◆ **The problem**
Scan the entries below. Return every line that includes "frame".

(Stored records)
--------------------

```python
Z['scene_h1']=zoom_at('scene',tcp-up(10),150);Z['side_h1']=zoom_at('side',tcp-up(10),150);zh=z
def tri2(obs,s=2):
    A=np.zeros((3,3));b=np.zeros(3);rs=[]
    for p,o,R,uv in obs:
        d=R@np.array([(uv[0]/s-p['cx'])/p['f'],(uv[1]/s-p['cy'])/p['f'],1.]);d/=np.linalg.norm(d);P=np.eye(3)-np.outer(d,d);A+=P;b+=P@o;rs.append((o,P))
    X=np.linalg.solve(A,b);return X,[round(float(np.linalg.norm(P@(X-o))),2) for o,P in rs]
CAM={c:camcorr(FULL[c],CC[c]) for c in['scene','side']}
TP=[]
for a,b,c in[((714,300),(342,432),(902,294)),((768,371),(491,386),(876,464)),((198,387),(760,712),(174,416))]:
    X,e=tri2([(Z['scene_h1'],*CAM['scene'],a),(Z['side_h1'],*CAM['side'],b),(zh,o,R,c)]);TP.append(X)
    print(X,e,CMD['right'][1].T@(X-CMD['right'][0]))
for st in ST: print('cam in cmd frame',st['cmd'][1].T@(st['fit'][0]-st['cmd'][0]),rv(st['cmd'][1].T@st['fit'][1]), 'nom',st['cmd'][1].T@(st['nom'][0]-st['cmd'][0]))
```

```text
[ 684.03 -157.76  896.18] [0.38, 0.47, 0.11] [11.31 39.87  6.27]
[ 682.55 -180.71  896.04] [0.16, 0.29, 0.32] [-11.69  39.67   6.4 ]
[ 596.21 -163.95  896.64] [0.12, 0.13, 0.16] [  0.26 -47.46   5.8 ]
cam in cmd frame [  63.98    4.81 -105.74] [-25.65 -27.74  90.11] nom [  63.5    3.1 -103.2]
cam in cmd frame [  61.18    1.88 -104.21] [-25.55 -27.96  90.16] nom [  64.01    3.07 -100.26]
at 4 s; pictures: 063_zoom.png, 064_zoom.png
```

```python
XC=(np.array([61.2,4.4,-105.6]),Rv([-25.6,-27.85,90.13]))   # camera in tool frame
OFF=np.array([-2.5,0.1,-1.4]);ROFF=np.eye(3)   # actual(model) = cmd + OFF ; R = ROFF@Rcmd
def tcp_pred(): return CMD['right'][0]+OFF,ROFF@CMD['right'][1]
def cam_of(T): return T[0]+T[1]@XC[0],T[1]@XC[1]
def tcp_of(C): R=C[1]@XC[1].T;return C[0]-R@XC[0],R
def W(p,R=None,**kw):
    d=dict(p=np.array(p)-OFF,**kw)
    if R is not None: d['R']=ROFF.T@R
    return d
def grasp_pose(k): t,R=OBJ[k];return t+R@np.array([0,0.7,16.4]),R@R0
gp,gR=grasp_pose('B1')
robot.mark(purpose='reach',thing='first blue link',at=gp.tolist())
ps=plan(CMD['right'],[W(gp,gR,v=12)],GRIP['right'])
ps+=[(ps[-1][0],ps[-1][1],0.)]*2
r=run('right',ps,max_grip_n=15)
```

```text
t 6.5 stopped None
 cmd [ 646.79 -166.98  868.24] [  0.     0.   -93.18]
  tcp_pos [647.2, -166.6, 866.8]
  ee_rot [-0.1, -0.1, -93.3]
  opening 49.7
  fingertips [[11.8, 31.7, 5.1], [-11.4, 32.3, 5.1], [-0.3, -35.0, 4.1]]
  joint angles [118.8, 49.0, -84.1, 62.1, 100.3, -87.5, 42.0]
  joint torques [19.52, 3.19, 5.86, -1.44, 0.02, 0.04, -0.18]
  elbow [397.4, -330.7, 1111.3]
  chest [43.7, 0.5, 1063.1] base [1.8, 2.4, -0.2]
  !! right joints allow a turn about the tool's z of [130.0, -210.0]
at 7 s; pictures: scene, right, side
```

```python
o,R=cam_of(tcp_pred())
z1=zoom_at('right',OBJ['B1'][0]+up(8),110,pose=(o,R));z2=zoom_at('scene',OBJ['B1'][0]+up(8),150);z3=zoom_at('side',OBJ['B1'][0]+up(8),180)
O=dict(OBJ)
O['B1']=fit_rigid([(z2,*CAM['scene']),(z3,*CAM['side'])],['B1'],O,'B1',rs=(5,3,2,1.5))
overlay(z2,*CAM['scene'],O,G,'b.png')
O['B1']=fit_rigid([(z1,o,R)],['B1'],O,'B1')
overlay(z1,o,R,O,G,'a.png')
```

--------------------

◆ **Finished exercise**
for st in ST: print('cam in cmd frame',st['cmd'][1].T@(st['fit'][0]-st['cmd'][0]),rv(st['cmd'][1].T@st['fit'][1]), 'nom',st['cmd'][1].T@(st['nom'][0]-st['cmd'][0]))
cam in cmd frame [  63.98    4.81 -105.74] [-25.65 -27.74  90.11] nom [  63.5    3.1 -103.2]
cam in cmd frame [  61.18    1.88 -104.21] [-25.55 -27.96  90.16] nom [  64.01    3.07 -100.26]
XC=(np.array([61.2,4.4,-105.6]),Rv([-25.6,-27.85,90.13]))   # camera in tool frame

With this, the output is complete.